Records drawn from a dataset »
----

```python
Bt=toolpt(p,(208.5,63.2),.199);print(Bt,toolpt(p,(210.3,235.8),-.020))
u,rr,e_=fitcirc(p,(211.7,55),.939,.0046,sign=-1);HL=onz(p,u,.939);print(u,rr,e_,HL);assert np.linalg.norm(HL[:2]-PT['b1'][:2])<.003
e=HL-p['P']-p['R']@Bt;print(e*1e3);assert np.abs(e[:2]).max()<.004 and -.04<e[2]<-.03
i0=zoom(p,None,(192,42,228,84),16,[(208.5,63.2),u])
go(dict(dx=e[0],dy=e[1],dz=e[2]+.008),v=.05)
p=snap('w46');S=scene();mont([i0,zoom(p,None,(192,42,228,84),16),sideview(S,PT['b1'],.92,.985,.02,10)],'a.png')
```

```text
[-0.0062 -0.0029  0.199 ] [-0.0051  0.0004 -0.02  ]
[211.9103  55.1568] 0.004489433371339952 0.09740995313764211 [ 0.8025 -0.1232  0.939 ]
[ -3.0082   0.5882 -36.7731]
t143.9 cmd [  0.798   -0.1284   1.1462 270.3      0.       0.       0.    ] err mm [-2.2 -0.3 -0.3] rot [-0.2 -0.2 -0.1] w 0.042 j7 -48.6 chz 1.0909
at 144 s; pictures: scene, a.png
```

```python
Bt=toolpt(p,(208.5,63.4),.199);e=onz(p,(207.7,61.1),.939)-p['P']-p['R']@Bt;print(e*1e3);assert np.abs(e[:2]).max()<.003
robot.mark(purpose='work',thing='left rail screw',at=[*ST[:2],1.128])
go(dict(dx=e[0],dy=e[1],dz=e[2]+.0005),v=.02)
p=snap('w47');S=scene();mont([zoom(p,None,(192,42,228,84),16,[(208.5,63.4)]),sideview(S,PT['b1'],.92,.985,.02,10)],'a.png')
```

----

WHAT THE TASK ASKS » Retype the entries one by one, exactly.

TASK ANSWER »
```python
Bt=toolpt(p,(208.5,63.2),.199);print(Bt,toolpt(p,(210.3,235.8),-.020))
u,rr,e_=fitcirc(p,(211.7,55),.939,.0046,sign=-1);HL=onz(p,u,.939);print(u,rr,e_,HL);assert np.linalg.norm(HL[:2]-PT['b1'][:2])<.003
e=HL-p['P']-p['R']@Bt;print(e*1e3);assert np.abs(e[:2]).max()<.004 and -.04<e[2]<-.03
i0=zoom(p,None,(192,42,228,84),16,[(208.5,63.2),u])
go(dict(dx=e[0],dy=e[1],dz=e[2]+.008),v=.05)
p=snap('w46');S=scene();mont([i0,zoom(p,None,(192,42,228,84),16),sideview(S,PT['b1'],.92,.985,.02,10)],'a.png')
```

```text
[-0.0062 -0.0029  0.199 ] [-0.0051  0.0004 -0.02  ]
[211.9103  55.1568] 0.004489433371339952 0.09740995313764211 [ 0.8025 -0.1232  0.939 ]
[ -3.0082   0.5882 -36.7731]
t143.9 cmd [  0.798   -0.1284   1.1462 270.3      0.       0.       0.    ] err mm [-2.2 -0.3 -0.3] rot [-0.2 -0.2 -0.1] w 0.042 j7 -48.6 chz 1.0909
at 144 s; pictures: scene, a.png
```

```python
Bt=toolpt(p,(208.5,63.4),.199);e=onz(p,(207.7,61.1),.939)-p['P']-p['R']@Bt;print(e*1e3);assert np.abs(e[:2]).max()<.003
robot.mark(purpose='work',thing='left rail screw',at=[*ST[:2],1.128])
go(dict(dx=e[0],dy=e[1],dz=e[2]+.0005),v=.02)
p=snap('w47');S=scene();mont([zoom(p,None,(192,42,228,84),16,[(208.5,63.4)]),sideview(S,PT['b1'],.92,.985,.02,10)],'a.png')
```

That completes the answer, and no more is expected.